The mastermind of the Kremlin’s political strategy was Vladislav Surkov, a Chechen-born advertising genius with a background in military intelligence who in the 1990s had worked for the banks of three of Russia’s oligarchs, including Mikhail Khodorkovsky. He joined Aleksandr Voloshin’s staff while Yeltsin was still president, and more than anyone else he helped craft Putin’s public image and engineered his political strategies. He was youthful and deeply cynical, a fan of American rap music—he kept a picture of Tupac Shakur next to one of Putin—and Shakespeare, whose work he considered a font of political inspiration. As a Russian novelist and activist, Eduard Limonov, once said, Surkov had “turned Russia into a wonderful postmodernist theater, where he experiments with old and new political models.”
28

In April 2002, Surkov overturned the Duma’s leadership in what became known as the “portfolio putsch.” The Kremlin’s allies ousted the Communists from the committee posts that Putin had offered them shortly after the elections in 1999, while the Communist speaker, Gennady Seleznyov, threw his support to the Kremlin and abandoned his party colleagues. Putin, as aloof as a tsar from the petty squabbles of the dukes and boyars, had effectively decapitated the Communist leadership. Gennady Zyuganov, the party’s chief, who had once seemed a serious threat to Yeltsin’s Kremlin, could only sputter in protest. “Even
when tipsy, Yeltsin had the courage to gather leaders of different factions in critical moments and look for a solution together, rather than starting a new war,” he said bitterly.
29

The motive for Putin’s reshuffling of the legislative leadership became clear two weeks later when he delivered his annual address to the Federal Assembly, which comprised the upper and lower houses of parliament.

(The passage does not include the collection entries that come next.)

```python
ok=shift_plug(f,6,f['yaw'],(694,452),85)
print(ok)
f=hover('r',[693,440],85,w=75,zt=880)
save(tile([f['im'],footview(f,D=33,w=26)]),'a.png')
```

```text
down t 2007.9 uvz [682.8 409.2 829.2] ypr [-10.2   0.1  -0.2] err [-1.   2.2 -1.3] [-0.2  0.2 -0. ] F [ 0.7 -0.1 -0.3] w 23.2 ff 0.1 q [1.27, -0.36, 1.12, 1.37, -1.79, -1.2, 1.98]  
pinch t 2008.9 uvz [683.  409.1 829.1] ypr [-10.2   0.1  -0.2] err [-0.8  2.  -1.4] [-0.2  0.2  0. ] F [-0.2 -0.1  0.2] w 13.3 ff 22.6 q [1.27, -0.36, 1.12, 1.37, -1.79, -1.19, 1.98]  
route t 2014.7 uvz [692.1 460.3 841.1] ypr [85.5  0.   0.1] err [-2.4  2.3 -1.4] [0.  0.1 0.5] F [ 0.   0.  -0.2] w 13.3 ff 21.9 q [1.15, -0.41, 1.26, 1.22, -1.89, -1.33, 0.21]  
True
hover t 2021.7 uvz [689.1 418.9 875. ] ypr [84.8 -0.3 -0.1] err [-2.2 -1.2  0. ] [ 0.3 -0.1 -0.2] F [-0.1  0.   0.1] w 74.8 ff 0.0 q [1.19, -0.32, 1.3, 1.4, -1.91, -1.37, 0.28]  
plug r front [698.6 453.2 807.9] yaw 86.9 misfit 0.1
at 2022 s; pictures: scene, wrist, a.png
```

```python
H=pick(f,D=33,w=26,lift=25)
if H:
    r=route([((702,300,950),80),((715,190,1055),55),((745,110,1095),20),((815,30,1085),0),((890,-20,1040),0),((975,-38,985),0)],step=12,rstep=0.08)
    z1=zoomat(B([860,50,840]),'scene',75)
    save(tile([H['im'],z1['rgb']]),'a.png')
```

In the Marble Hall of the Kremlin Presidium, Putin touted his accomplishments—a drop in unemployment, rising incomes, a balanced budget, Russia’s return to its position as the world’s second-largest oil producer—but he lamented the “large and clumsy” bureaucracy of the government, the unreformed ministries that still acted as “branches of a centralized economy.” He needed a parliamentary majority not to debate the issues but to pass the legislation the Kremlin needed to impose solutions. And for an hour, he listed a host of liberal reforms intended to transform the judiciary, to create a mortgage system to expand the housing market, to end the draft and introduce a professional volunteer military, and to write regulations that would hasten Russia’s membership in the World Trade Organization. It was an ambitious agenda, and he now had few obstacles to imposing it.